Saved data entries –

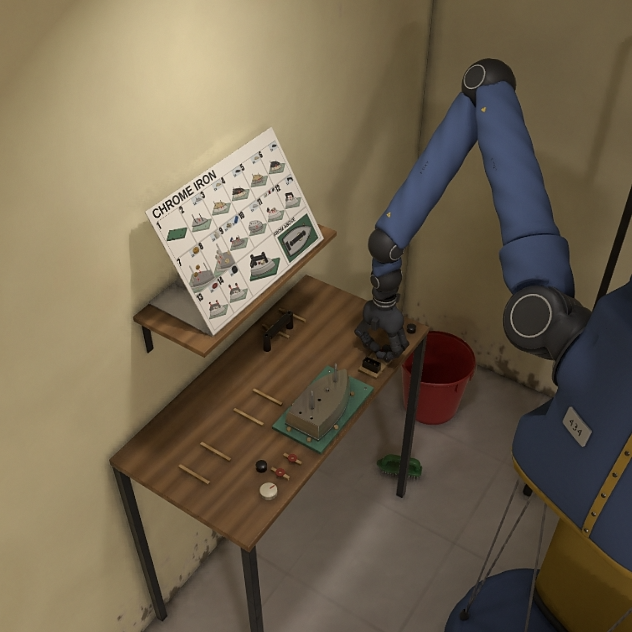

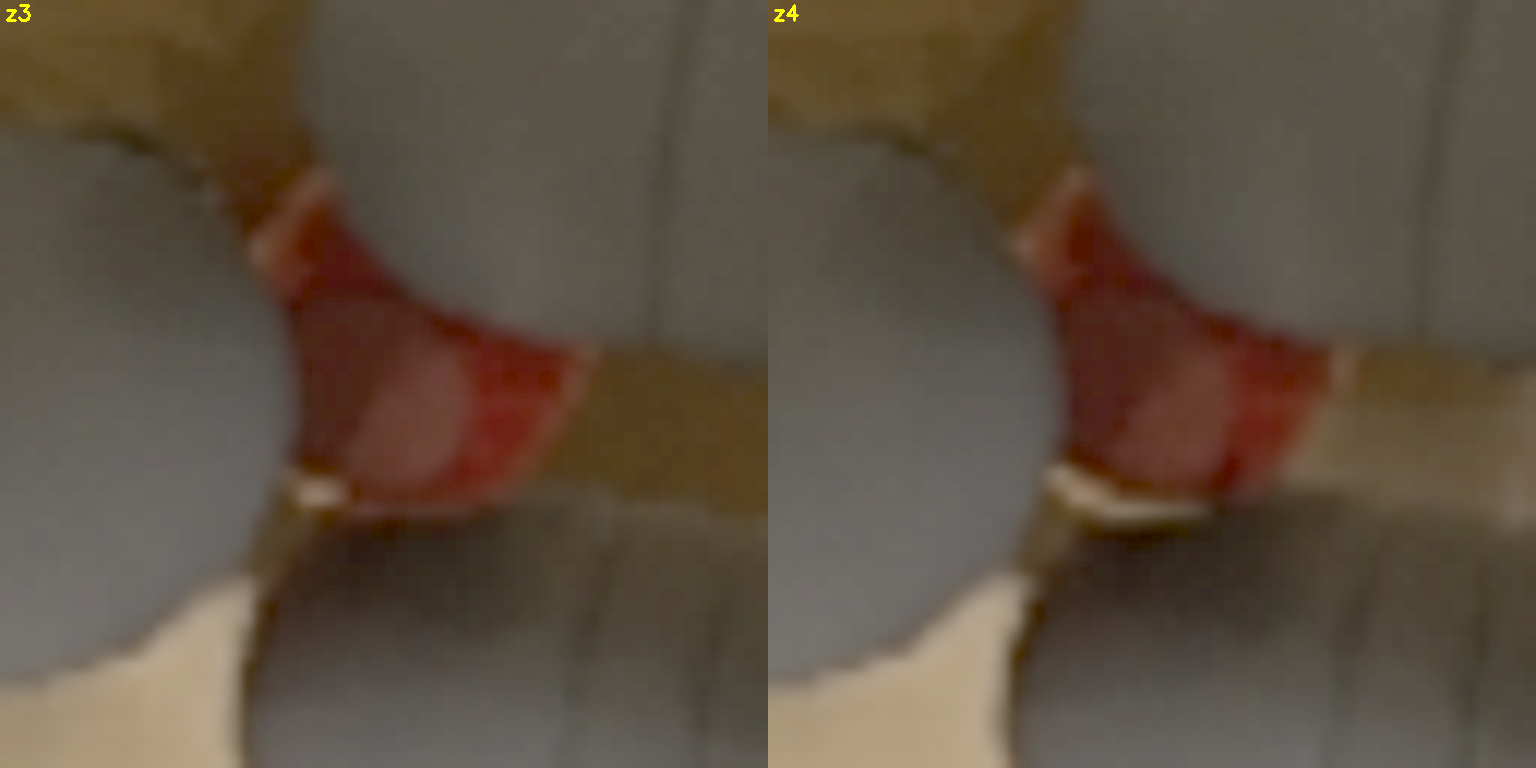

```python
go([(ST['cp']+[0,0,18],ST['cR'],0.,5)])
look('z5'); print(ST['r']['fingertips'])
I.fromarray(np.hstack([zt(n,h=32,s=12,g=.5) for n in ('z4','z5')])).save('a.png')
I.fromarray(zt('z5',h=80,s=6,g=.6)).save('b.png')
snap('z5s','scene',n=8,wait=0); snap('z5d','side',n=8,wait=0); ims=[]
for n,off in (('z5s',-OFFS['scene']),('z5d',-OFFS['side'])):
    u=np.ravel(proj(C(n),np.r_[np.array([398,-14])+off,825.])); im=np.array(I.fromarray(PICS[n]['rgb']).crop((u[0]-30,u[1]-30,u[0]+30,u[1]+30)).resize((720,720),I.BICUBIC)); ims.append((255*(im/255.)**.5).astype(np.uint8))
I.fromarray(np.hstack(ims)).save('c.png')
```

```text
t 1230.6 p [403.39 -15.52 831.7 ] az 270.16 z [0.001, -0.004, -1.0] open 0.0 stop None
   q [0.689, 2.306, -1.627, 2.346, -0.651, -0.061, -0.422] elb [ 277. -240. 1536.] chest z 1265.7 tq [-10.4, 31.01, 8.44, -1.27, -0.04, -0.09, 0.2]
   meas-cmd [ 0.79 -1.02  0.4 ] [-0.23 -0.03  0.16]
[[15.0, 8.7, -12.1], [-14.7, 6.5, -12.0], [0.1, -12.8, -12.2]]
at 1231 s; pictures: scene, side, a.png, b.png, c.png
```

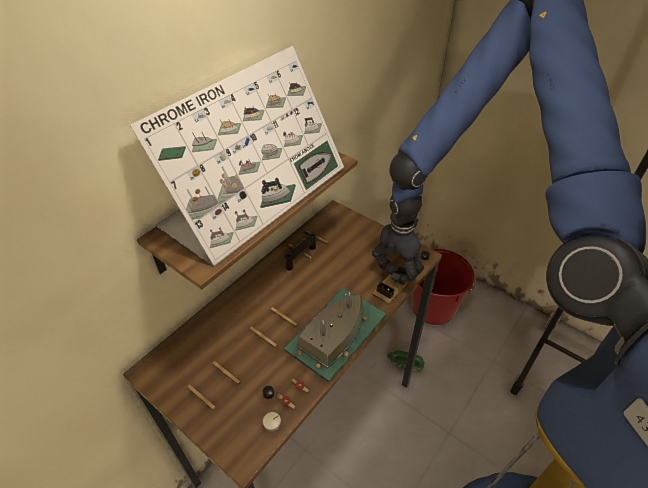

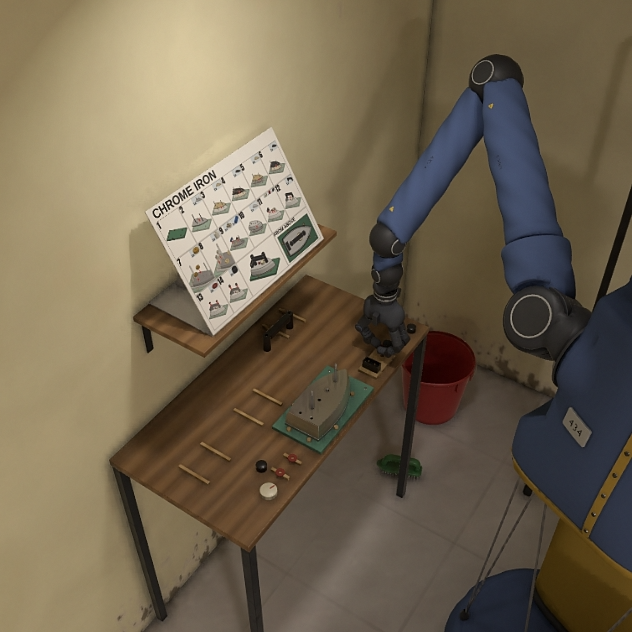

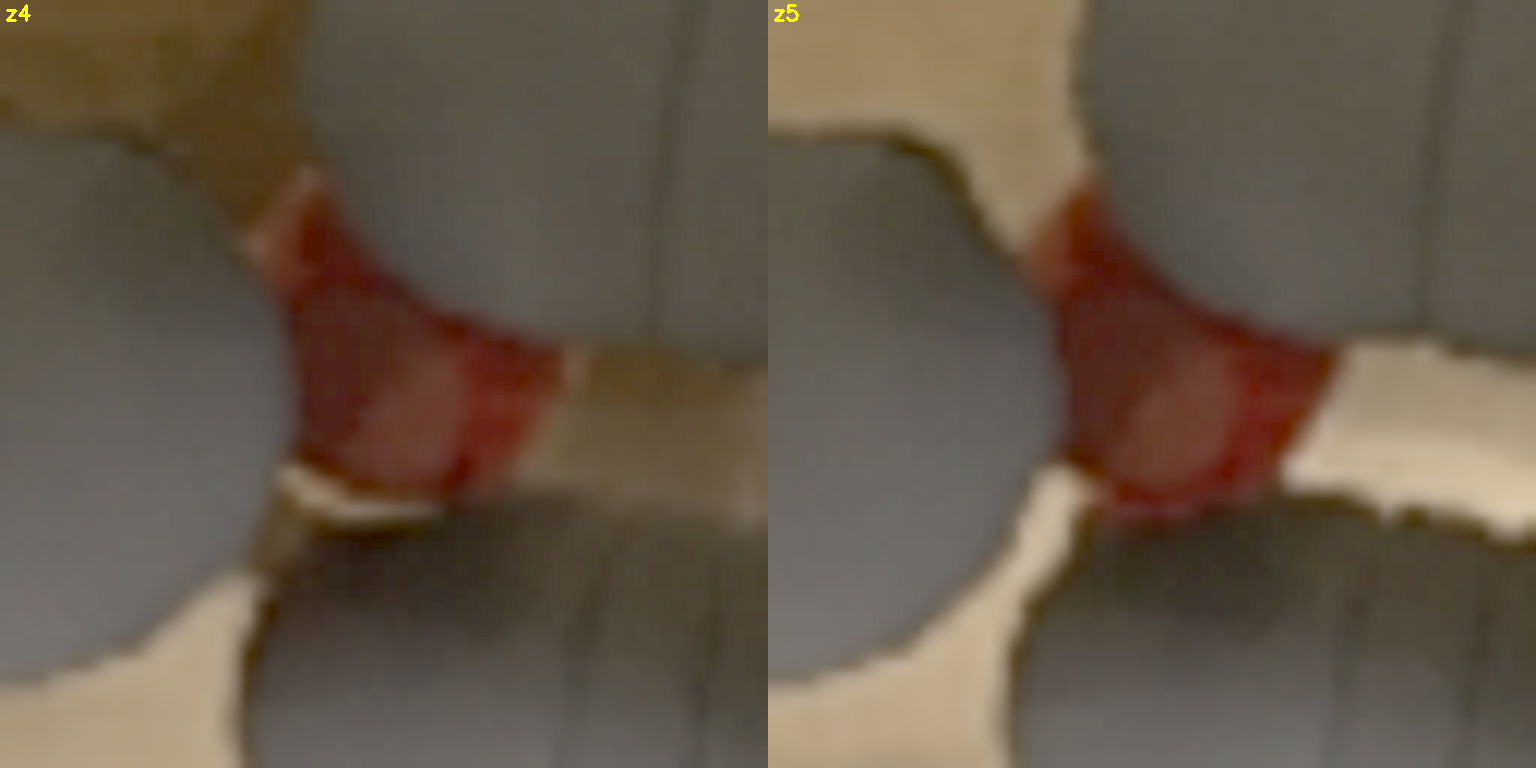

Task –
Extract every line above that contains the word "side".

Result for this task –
snap('z5s','scene',n=8,wait=0); snap('z5d','side',n=8,wait=0); ims=[]
for n,off in (('z5s',-OFFS['scene']),('z5d',-OFFS['side'])):
at 1231 s; pictures: scene, side, a.png, b.png, c.png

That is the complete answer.